Camminiamo Insieme

XIa DEL TEMPO ORDINARIO

Dal Vangelo secondo Marco  (Mc; 4, 26-34)

In quel tempo, Gesù diceva [alla folla]: «Così è il regno di Dio: come un uomo che getta il seme sul terreno; dorma o vegli, di notte o di giorno, il seme germoglia e cresce. Come, egli stesso non lo sa. Il terreno produce spontaneamente prima lo stelo, poi la spiga, poi il chicco pieno nella spiga; e quando il frutto è maturo, subito egli manda la falce, perché è arrivata la mietitura».
Diceva: «A che cosa possiamo paragonare il regno di Dio o con quale parabola possiamo descriverlo?

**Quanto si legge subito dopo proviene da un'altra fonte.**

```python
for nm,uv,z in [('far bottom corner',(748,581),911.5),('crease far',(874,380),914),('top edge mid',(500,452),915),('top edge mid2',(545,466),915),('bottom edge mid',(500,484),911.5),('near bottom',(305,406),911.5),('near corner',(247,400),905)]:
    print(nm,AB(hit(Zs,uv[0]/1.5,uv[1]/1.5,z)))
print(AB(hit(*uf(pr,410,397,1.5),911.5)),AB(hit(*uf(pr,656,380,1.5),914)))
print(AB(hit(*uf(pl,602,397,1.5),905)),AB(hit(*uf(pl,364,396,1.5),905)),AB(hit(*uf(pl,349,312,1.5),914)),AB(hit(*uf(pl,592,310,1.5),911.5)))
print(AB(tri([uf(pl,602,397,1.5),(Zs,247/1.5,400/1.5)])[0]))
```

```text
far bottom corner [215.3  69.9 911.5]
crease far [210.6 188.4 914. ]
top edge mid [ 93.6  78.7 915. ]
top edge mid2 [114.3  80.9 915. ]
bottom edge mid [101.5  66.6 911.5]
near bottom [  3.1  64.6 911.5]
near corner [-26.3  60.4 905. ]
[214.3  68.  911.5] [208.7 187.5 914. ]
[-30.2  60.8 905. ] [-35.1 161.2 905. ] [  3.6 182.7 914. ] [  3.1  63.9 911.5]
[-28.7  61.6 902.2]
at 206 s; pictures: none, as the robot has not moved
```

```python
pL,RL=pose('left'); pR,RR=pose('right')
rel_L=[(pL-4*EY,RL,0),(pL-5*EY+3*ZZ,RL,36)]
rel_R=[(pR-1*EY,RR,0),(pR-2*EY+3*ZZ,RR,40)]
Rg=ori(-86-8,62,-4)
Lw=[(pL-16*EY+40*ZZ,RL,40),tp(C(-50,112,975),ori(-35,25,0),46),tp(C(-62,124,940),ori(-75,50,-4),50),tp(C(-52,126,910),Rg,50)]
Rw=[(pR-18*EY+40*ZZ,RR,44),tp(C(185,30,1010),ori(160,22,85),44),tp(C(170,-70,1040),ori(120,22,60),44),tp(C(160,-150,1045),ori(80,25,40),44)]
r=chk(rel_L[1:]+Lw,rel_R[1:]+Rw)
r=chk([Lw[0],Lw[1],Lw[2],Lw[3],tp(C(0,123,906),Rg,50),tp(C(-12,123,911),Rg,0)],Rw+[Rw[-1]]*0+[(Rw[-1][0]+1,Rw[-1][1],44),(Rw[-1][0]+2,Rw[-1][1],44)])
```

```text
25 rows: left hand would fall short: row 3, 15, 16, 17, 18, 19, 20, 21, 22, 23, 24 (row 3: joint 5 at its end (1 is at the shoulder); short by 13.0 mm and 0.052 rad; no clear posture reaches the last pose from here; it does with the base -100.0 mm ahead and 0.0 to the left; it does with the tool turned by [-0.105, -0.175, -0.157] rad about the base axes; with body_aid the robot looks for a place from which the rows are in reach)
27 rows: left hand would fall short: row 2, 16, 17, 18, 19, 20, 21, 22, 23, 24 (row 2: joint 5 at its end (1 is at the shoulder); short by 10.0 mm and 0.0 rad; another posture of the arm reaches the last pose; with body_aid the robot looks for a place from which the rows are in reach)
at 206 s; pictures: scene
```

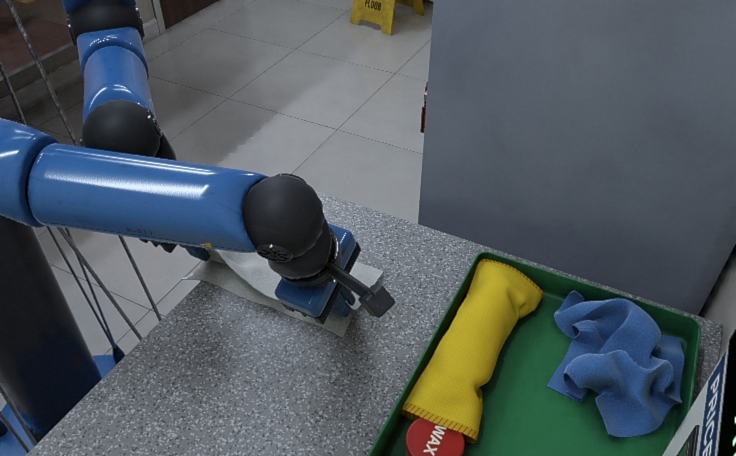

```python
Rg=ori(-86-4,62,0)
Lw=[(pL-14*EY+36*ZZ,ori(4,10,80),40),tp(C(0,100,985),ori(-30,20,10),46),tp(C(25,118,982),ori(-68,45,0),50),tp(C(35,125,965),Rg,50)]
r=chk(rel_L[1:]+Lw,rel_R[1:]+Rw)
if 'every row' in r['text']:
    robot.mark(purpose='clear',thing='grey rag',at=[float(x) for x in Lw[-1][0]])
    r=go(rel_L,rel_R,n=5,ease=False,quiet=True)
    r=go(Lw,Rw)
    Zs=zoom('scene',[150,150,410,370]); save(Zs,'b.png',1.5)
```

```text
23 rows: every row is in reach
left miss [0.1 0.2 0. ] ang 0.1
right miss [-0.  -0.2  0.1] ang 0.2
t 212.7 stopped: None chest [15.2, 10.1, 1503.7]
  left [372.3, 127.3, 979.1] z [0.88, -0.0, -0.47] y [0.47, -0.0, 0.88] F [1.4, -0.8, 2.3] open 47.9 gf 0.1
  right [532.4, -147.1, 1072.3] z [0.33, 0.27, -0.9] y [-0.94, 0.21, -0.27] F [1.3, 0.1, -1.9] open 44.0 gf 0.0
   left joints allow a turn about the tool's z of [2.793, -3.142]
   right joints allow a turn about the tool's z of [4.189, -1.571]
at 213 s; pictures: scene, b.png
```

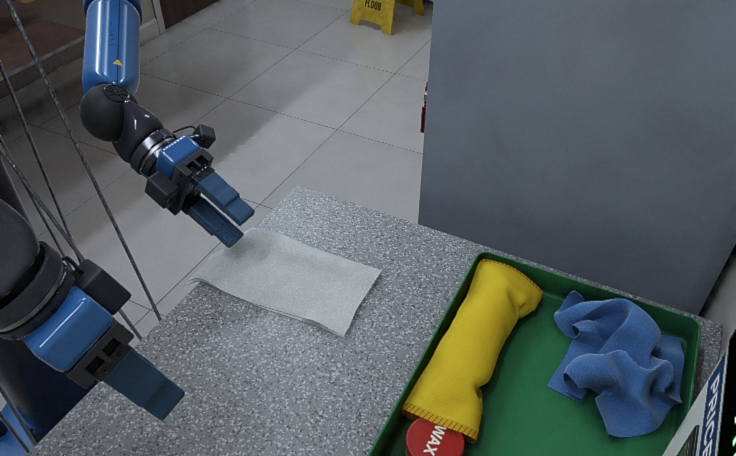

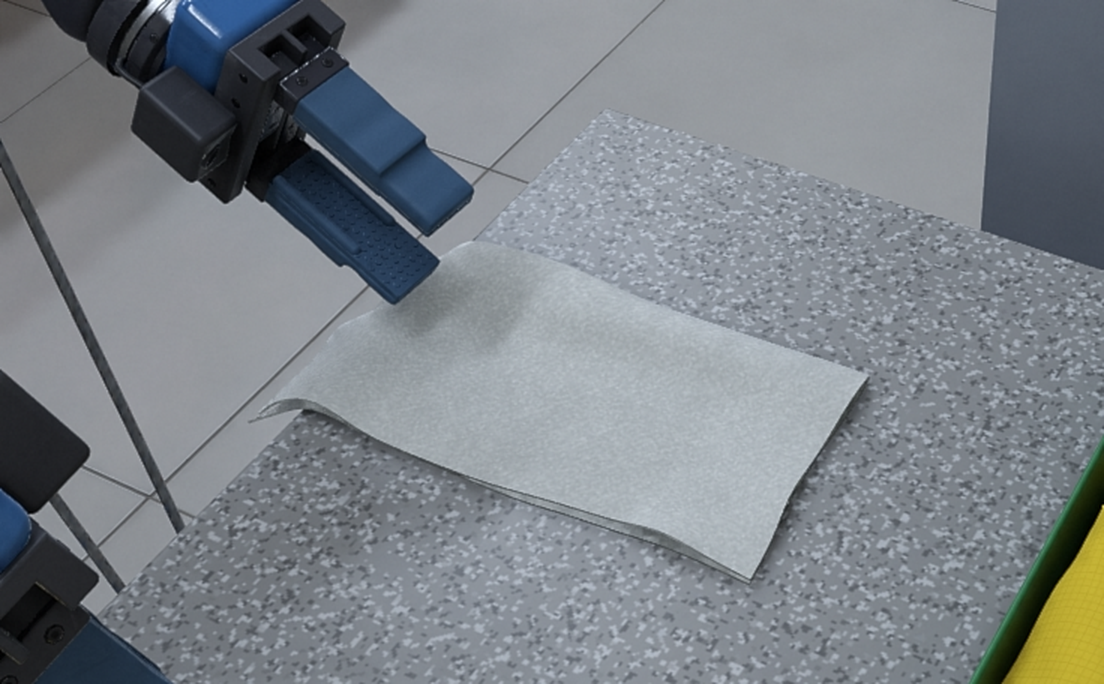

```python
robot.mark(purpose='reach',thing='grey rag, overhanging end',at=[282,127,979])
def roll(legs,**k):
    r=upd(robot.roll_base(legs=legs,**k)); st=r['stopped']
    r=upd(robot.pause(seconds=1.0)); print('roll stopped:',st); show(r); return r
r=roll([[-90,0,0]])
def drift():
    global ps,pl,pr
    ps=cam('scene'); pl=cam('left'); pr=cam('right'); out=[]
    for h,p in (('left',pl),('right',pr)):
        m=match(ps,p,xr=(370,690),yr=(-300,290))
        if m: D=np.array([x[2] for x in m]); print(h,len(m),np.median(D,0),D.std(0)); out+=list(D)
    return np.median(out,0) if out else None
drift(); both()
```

È come un granello di senape che, quando viene seminato sul terreno, è il più piccolo di tutti i semi che sono sul terreno; ma, quando viene seminato, cresce e diventa più grande di tutte le piante dell’orto e fa rami così grandi che gli uccelli del cielo possono fare il nido alla sua ombra».
Con molte parabole dello stesso genere annunciava loro la Parola, come potevano intendere. Senza parabole non parlava loro ma, in privato, ai suoi discepoli spiegava ogni cosa.

Commento
Gli studiosi dei Vangeli affermano che Gesù raccontò le parabole del seminatore e della semente in un momento di crisi. Egli stava spargendo la sua Parola tra la gente, ma essa produceva frutto scarso, e i suoi discepoli ne erano rattristati.
Gesù prova con semplicità a educarli a una mentalità di fede e di speranza: il seme produrrà frutto a suo tempo, indipendentemente dalle preoccupazioni successive del contadino e dalla grandezza del seme stesso. Anzi, è destinato a fare rami così ampi che gli uccelli del cielo potranno fare il nido in esso.
Chi ha che fare con l’educazione, la catechesi, l’annuncio della Parola, trova spesso nelle nuove generazioni indifferenza se non rifiuto. L’impressione generale è che gli aspetti etici siano sempre meno considerati, e che i cosiddetti “millennials”, i giovani nati dal 2000 in poi, siano centrati su se stessi, come metteva in luce una celebre copertina della rivista americana Time: la generazione “me, me, me”, cioè “io, io, io”.
Gesù ci esorta ad avere fiducia nel seme, che viene da Dio ma è profondamente umano. E fiducia nella sua immagine in ogni persona, che specie nell’adolescenza subisce l’influsso degli stimoli che lo circondano, ma non può opporsi all’appello interiore, alle potenzialità dell’incontro e alle spinte della sensibilità che hanno fatto crescere l’umanità, in ogni tempo e ogni luogo.

 


SONO UN SEME, SOLO UN SEME

Anch’io sono un seme, Signore.
Un seme piccolo ma vigoroso,
perché ho il potere di dare vita
a chiunque mi si avvicina.
Un seme simile a tanti,
ma unico e importante.
Un seme che può svilupparsi,
crescere e trasformarsi
per essere qualcos’altro
che rende più piacevole, nutriente
e colorato il mondo.
Grazie per questa responsabilità
semplice ma avvincente, Signore.
Grazie perché è bello ritrovarsi
insieme agli altri semi
e scoprire che l’incarico che ci affidi
si sviluppa un po’ per volta,
si nutre dei tuoi doni e di attesa,
per servire a qualcun’altro.
Non so ancora ciò che diverrò,
un fiore, una spiga o un albero,
ma qualunque sia il mio destino so che sarà decisivo
per quell’angolo di mondo che diventerà la mia casa.
So anche che dirò a tutti
quanto è stato bello incontrare la Vita e Te,
che le dai un senso e uno scopo.
E infine diverrò qualcos’altro,
forse non più visibile o ricordato,
ma incancellabile nella sua realtà
di presenza efficace e meravigliosa
per gli animi sensibili che l’hanno notata.